After setup completes, set the scoped cluster environment for this session:

export KUBECONFIG="$(pwd)/.kube/config"
export PATH="$(pwd)/bin:$PATH"
set -a && source .env && set +a

Update manifest after each successful step (RESILIENCE PATTERN):

After each step completes successfully, update the manifest resource row status from

PENDING

DONE

# Example: After cluster create succeeds, update row 1
# Use Edit/StrReplace tool to change: | 1 | k3d cluster | infrastructure | PENDING |
# To: | 1 | k3d cluster | infrastructure | DONE |

If interrupted mid-flow, the manifest preserves progress:

• Overall Status stays IN_PROGRESS
• Completed resources show DONE
• Pending resources show PENDING
• Resume Flow picks up from first PENDING resource

After ALL steps complete, update manifest status to COMPLETE:

# Use Edit/StrReplace tool to change: **Status:** IN_PROGRESS
# To: **Status:** COMPLETE

Verify manifest was written:

cat .snow-utils/snow-utils-manifest.md

Expected: all 7 resource rows show

DONE

COMPLETE

SUMMARIZE:

Setup complete. Cluster

${K3D_CLUSTER_NAME}

running with Apache Polaris, RustFS, and PostgreSQL. Catalog

${PLF_POLARIS_CATALOG_NAME}

created with principal

${PLF_POLARIS_PRINCIPAL_NAME}

. Credentials saved to

work/principal.txt

. Manifest:

.snow-utils/snow-utils-manifest.md

Step 3: Verification

SHOW -- what we're about to do:

Verify the entire setup by running a DuckDB SQL script that:

1. Connects to Apache Polaris REST catalog at

   http://localhost:18181

2. Authenticates using the principal credentials from

   work/principal.txt

3. Creates a test Iceberg table on RustFS
4. Queries the table to confirm read/write works

This confirms: Apache Polaris API, RustFS S3, catalog, principal, and RBAC grants are all working.

DO:

./bin/plf catalog verify-sql

Check the result:

• If SUCCEEDED: Continue to Step 3a (generate notebook)
• If FAILED: Check Troubleshooting section. Common issues: Apache Polaris not ready, RustFS not accessible, principal credentials invalid.

SUMMARIZE (on success):

Verification passed! DuckDB successfully queried Iceberg tables via Apache Polaris REST catalog on RustFS.

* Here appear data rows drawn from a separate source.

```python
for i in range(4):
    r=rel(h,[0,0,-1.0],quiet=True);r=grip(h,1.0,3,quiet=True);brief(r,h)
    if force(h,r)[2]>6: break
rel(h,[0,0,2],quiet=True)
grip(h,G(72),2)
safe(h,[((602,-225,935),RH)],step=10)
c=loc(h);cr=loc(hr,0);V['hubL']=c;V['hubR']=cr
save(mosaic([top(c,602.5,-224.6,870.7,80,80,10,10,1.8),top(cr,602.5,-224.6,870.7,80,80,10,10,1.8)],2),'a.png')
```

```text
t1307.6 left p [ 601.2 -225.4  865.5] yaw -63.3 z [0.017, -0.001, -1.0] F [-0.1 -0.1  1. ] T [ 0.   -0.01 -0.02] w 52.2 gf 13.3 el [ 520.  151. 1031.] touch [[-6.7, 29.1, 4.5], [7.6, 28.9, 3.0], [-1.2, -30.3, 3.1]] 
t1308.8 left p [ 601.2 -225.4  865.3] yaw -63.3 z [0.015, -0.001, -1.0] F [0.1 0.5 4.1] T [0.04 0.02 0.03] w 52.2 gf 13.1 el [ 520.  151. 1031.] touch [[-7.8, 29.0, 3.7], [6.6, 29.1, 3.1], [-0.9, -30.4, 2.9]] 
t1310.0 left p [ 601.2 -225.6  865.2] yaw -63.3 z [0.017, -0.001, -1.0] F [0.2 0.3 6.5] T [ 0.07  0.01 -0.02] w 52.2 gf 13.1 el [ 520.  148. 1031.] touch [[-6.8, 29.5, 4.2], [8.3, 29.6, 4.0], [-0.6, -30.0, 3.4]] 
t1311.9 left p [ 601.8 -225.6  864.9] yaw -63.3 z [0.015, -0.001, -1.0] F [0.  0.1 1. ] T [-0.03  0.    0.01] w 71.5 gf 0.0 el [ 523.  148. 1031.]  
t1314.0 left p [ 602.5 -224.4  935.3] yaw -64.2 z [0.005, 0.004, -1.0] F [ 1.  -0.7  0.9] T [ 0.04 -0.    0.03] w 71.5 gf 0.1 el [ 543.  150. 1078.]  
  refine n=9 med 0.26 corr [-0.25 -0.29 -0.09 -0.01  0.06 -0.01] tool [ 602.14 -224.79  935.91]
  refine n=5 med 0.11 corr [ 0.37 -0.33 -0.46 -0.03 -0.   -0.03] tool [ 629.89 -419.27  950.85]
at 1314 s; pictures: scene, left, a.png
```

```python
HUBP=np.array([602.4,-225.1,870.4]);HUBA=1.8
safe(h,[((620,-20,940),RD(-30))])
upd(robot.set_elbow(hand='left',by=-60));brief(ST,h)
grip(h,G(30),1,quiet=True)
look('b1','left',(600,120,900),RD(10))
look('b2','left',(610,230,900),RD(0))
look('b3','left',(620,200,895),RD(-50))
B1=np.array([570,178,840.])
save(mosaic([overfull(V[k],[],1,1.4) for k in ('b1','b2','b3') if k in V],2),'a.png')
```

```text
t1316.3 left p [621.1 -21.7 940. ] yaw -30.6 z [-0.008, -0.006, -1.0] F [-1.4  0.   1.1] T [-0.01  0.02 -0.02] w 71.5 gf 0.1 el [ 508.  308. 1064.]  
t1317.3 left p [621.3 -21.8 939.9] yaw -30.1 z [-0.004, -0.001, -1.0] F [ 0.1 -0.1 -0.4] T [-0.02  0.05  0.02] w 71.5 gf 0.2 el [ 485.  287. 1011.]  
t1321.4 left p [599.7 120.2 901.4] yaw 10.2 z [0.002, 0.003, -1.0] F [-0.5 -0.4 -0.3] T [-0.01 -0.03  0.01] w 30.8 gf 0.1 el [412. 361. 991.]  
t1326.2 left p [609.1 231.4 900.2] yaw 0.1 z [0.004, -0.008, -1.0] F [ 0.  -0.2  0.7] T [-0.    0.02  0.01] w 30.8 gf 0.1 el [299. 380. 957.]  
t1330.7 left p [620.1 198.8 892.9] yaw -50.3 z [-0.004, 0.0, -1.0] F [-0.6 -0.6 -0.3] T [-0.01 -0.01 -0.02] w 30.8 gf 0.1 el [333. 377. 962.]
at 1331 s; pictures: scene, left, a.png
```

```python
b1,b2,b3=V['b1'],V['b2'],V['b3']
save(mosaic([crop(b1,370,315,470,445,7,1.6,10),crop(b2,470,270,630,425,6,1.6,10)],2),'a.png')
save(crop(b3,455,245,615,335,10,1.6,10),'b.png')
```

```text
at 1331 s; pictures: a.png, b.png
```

Step 3a: Generate Notebook

SHOW -- what we're about to do:

Generate a Jupyter notebook for interactive Apache Polaris and Iceberg exploration. The notebook is pre-configured with your catalog connection details and principal credentials, ready to run.

DO:

./bin/plf catalog generate-notebook

SUMMARIZE:

Notebook generated at

notebooks/verify_polaris.ipynb

. Open it with

jupyter notebook notebooks/verify_polaris.ipynb

for interactive exploration.

Step 4: Summary

SUMMARIZE -- Setup Complete:

Output the following summary (substitute actual values from

.env

Apache Polaris Local Forge -- Setup Complete!

Service URLs:
  Apache Polaris API:     http://localhost:18181
  RustFS S3:       http://localhost:19000
  RustFS Console:  http://localhost:19001

Catalog:
  Name:      ${PLF_POLARIS_CATALOG_NAME}
  S3 Bucket: ${PLF_POLARIS_S3_BUCKET}
  Principal: ${PLF_POLARIS_PRINCIPAL_NAME}

Credentials:
  RustFS:    admin / password
  Apache Polaris:   See work/principal.txt
  Bootstrap: See k8s/polaris/.bootstrap-credentials.env

Next steps:
  jupyter notebook notebooks/verify_polaris.ipynb  # Interactive exploration
  ./bin/plf catalog verify-sql                        # Re-run verification
  ./bin/plf catalog explore-sql                       # Interactive DuckDB SQL

Shell setup:
  export KUBECONFIG=$(pwd)/.kube/config
  export PATH=$(pwd)/bin:$PATH
  set -a && source .env && set +a   # AWS config for RustFS
  kubectl get pods -n polaris
  aws s3 ls

Manifest: .snow-utils/snow-utils-manifest.md

Update manifest status to COMPLETE.

Catalog-Only Flows

These flows operate on the catalog without rebuilding the cluster.

Catalog Setup (cluster must be running)

Trigger: "setup catalog only", "create catalog"

./bin/plf catalog setup

Catalog Cleanup

Trigger: "cleanup catalog", "remove catalog"

STOP: Confirm with user before executing.

./bin/plf catalog cleanup --yes

Updates manifest status to REMOVED. Generated files in

work/

Catalog Reset

Trigger: "reset polaris catalog", "recreate catalog"

STOP: Confirm with user before executing.

./bin/plf catalog cleanup --yes
./bin/plf catalog setup

Runs cleanup + setup. Generates new

principal.txt

Full Catalog Reset

Trigger: "full catalog reset", "purge polaris database"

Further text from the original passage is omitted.